Project Director: Joshua Kotin, Associate Professor of English, Princeton University
Technical Lead: Rebecca Sutton Koeser, Lead Developer, Center for Digital Humanities at Princeton
In addition to the Project Director, Joshua Kotin, and Technical Lead, Rebecca Sutton Koeser, dozens of Princeton students, staff, and faculty have contributed to the Shakespeare and Company Project over its seven-year history.
The Project, previously known as “Mapping Expatriate Paris,” was founded in 2014 by Kotin, Jesse McCarthy (then a graduate student at Princeton), and Clifford E. Wulfman (Princeton University Library).
For a full list of contributors, past and present, see: https://shakespeareandco.princeton.edu/about/credits/.
https://shakespeareandco.princeton.edu
The Shakespeare and Company Project allows scholars and the general public to explore and analyze the activities of the Shakespeare and Company bookshop and lending library in interwar Paris.

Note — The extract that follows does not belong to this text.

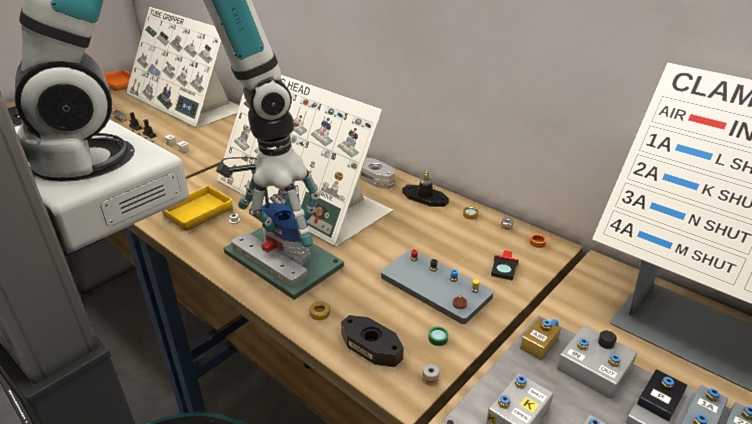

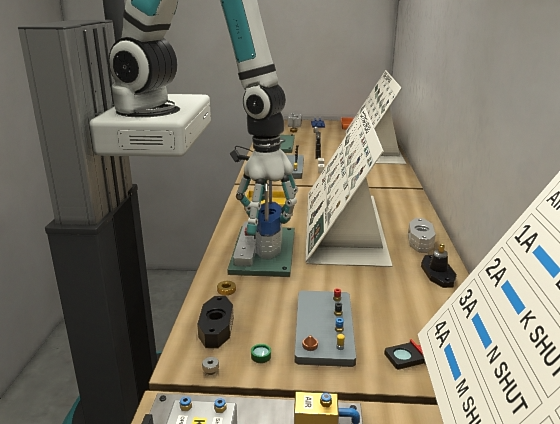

Visitors to the site can discover what influential writers (including Ernest Hemingway, James Joyce, and Gertrude Stein) read and read in common, analyze the shifting demographics of expatriate communities in Paris, and address theoretical questions about the connection between proximity and taste, and elite and mass culture. The Project draws from the papers of Shakespeare and Company owner and founder Sylvia Beach, which are held at the Princeton University Library.
Project Director Joshua Kotin collaborated with Technical Lead Rebecca Sutton Koeser and a team of researchers and developers to build the current web application, which is implemented with Python, Django, and Solr. The open source codebase is available on GitHub. The Project also required a team of students to transcribe and research archival documents and bibliographic records.
When did you begin this project? When did you complete this project?
Time Span: October 28, 2014 - present
Length: 6+ years
What is the outcome of the project?
The Shakespeare and Company Project offers a new portrait of modernist literature and the Lost Generation in interwar Paris. (The Project encompasses both the website and its analytical content, including its three datasets.) Work based on the Project is available from various scholarly and popular venues. In 2022, a special joint feature in the Journal of Cultural Analytics and Modernism/modernity will present additional work based on the Project. Currently, we are collaborating with the Princeton Public Library on a series of events, including a book club featuring the most frequently borrowed books at Shakespeare and Company.
What tools, resources, programs, or equipment did you use for this project?
The Shakespeare and Company Project draws from archival material in the Sylvia Beach Papers at Princeton University Library. The site is implemented as a custom Python/Django web application.
A summary of the technologies used is documented on the site technical page; more detailed documentation about the code and database architecture are available on GitHub.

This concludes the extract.